Third, they embed domain‑adversarial learning into a Swap‑Adversarial Framework (SAF). An encoder and task classifier are trained jointly on the PD prediction task, while a domain discriminator (predicting subject identity) is attached via a Gradient Reversal Layer (GRL). The adversarial objective drives the encoder to discard subject‑specific cues while retaining discriminative disease information. Prior to augmentation, the authors apply Artifact Subspace Reconstruction (ASR) to remove high‑energy low‑dimensional artifacts, ensuring that the domain discriminator does not latch onto noise.
Extensive experiments validate the approach. In leave‑one‑subject‑out cross‑subject evaluation on the ECoG dataset, SAF outperforms a range of baselines—including CNN, LSTM, MMD‑based domain alignment, and Group DRO—by 8–12 percentage points in accuracy. Cross‑session tests (wireless vs. wired acquisition) demonstrate robustness to hardware and environmental changes. Crucially, the same framework transferred to two public EEG benchmarks (BCI‑IV and PhysioNet), achieving >85 % accuracy despite modality shift, thereby confirming strong cross‑modal generalization.

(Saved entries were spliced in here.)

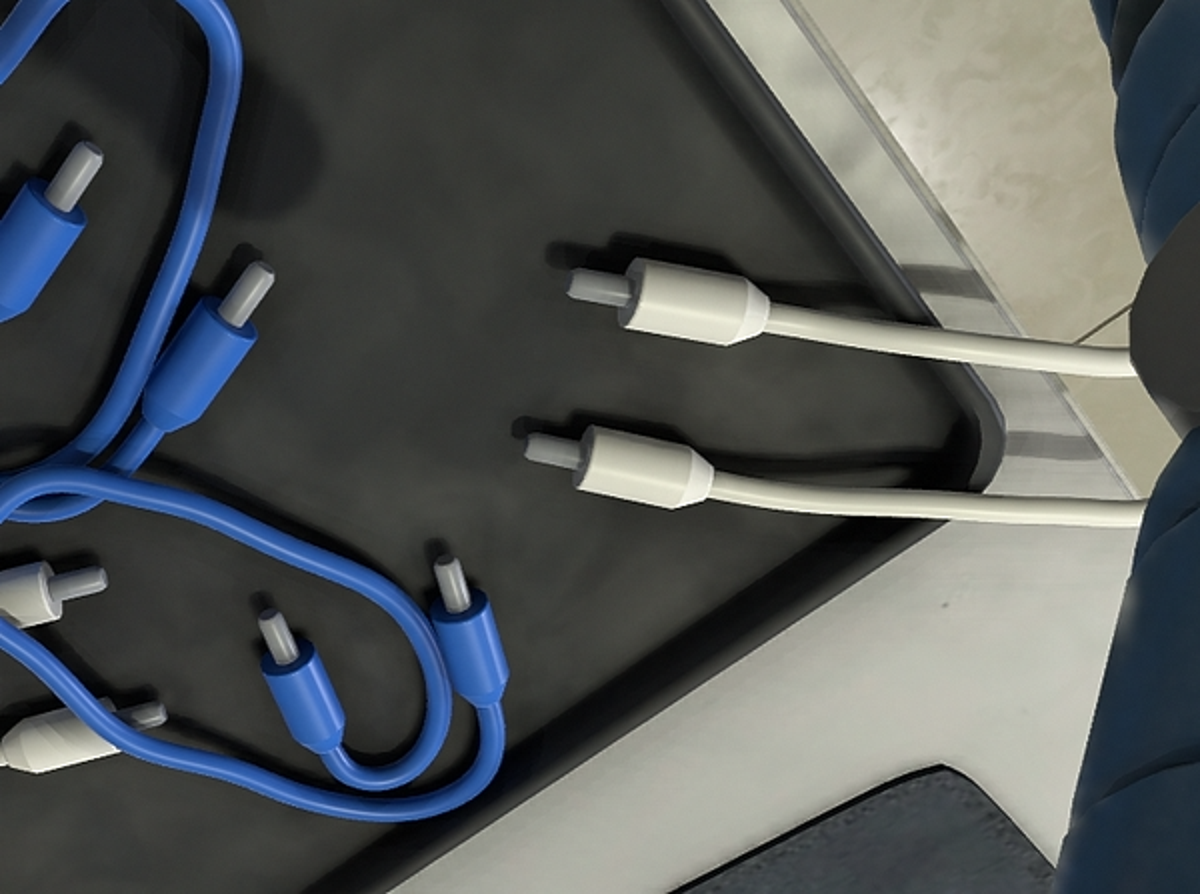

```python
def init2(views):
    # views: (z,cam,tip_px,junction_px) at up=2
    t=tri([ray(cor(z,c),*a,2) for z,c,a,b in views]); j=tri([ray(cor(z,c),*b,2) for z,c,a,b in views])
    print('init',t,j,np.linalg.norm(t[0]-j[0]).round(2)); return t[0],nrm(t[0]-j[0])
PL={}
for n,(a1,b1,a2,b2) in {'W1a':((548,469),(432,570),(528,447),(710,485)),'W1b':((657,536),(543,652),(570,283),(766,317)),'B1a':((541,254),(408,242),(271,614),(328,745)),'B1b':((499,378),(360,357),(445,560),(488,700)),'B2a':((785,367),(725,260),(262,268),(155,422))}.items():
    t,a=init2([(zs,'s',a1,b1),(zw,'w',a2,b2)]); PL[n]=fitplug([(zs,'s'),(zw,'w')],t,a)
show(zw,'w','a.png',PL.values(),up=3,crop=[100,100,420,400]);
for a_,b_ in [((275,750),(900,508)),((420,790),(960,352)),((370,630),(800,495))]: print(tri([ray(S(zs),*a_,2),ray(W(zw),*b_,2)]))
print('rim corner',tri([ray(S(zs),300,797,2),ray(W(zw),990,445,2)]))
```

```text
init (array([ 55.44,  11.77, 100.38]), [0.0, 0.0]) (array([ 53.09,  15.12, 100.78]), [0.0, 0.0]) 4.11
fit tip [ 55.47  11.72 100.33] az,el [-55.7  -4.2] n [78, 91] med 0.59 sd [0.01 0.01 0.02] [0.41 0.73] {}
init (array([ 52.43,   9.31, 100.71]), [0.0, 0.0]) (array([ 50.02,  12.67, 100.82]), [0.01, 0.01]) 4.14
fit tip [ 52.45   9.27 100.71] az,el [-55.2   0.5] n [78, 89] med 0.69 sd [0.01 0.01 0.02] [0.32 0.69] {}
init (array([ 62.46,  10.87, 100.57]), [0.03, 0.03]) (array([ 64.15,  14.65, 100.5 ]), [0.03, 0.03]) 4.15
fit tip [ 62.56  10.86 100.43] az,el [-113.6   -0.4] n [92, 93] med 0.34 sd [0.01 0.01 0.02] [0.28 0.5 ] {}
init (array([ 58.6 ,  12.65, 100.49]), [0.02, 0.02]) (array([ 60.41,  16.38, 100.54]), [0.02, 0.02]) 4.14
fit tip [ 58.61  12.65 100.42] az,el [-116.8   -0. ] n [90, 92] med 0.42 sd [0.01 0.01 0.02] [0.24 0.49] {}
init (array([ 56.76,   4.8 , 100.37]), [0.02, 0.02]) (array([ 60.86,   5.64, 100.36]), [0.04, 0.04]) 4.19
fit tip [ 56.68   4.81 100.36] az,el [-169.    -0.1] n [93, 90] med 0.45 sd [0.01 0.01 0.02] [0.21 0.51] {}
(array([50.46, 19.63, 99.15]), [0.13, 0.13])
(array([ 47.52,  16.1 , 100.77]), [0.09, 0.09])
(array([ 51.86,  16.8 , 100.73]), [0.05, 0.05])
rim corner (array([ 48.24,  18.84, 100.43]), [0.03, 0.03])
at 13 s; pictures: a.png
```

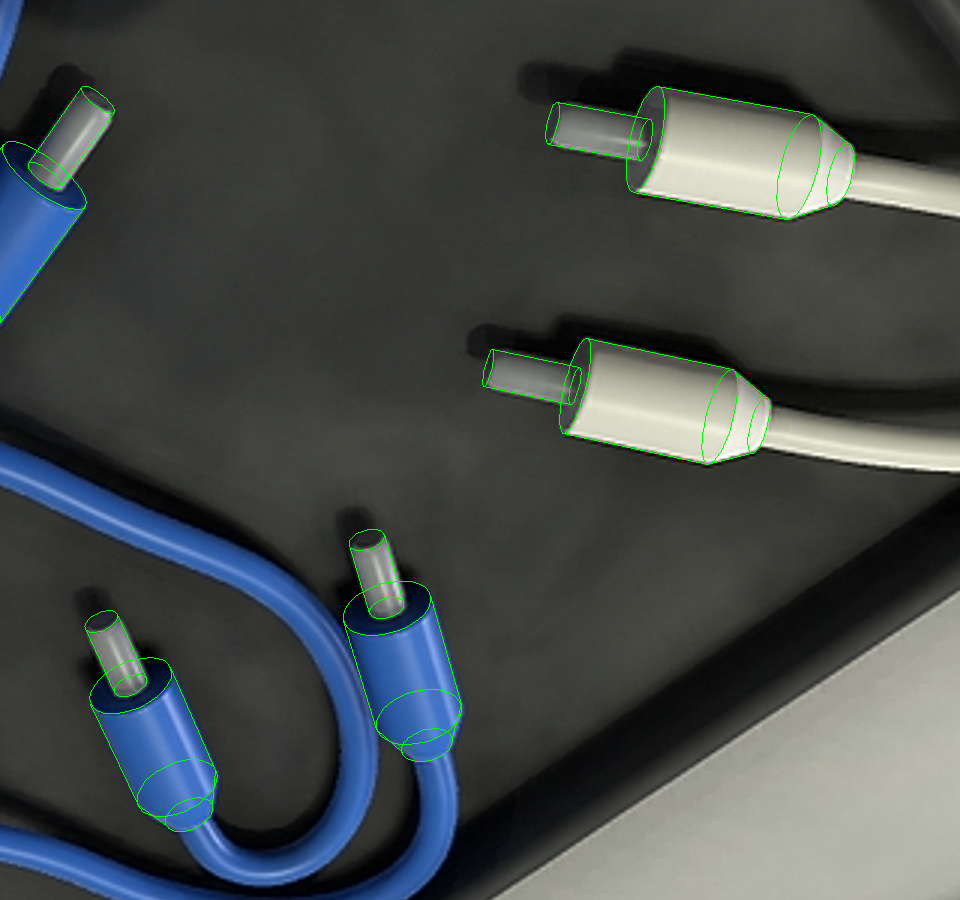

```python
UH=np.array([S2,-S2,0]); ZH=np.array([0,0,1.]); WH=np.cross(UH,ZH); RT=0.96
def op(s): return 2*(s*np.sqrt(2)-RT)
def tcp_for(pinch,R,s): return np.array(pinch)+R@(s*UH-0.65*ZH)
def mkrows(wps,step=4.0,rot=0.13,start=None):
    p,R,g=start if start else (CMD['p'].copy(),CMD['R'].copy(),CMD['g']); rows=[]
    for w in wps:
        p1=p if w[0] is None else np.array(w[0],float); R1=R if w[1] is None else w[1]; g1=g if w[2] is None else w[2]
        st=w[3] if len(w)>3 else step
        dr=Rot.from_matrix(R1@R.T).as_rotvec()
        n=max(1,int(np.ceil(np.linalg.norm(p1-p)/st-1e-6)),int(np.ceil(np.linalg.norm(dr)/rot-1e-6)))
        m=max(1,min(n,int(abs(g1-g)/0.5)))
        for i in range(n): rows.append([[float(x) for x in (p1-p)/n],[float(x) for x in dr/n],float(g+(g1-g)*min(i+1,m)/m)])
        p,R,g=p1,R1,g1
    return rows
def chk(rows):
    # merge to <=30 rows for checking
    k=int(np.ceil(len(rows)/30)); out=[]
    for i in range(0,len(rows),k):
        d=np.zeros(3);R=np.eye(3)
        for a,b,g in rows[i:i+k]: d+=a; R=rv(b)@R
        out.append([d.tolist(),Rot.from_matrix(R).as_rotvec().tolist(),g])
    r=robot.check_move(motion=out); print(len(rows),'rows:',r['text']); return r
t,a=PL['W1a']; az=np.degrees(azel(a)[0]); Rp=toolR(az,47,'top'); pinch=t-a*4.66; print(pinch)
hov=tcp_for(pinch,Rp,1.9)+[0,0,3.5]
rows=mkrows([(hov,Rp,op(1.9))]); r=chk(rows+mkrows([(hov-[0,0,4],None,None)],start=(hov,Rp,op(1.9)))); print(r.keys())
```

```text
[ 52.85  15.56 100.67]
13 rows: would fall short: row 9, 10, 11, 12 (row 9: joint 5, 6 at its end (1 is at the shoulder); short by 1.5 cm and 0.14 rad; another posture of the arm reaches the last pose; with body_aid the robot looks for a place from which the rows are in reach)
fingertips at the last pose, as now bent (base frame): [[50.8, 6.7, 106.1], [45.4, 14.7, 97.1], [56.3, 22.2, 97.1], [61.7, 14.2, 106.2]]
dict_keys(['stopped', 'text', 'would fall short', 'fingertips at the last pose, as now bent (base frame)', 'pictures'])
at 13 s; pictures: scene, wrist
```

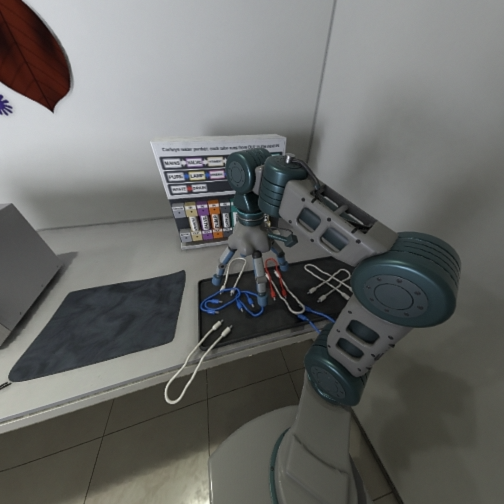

In summary, the paper delivers (1) a publicly available ECoG PD benchmark, (2) a channel‑swap augmentation (ISBCS) that alleviates HDLSS and inter‑subject bias, and (3) a domain‑adversarial training scheme that learns subject‑invariant yet disease‑relevant representations. The combined Swap‑Adversarial Framework sets a new standard for domain‑generalizable brain‑signal classification and opens avenues for applying similar techniques to other modalities such as MEG or fNIRS, as well as for integrating meta‑learning or prompt‑based adaptation to further enhance clinical applicability.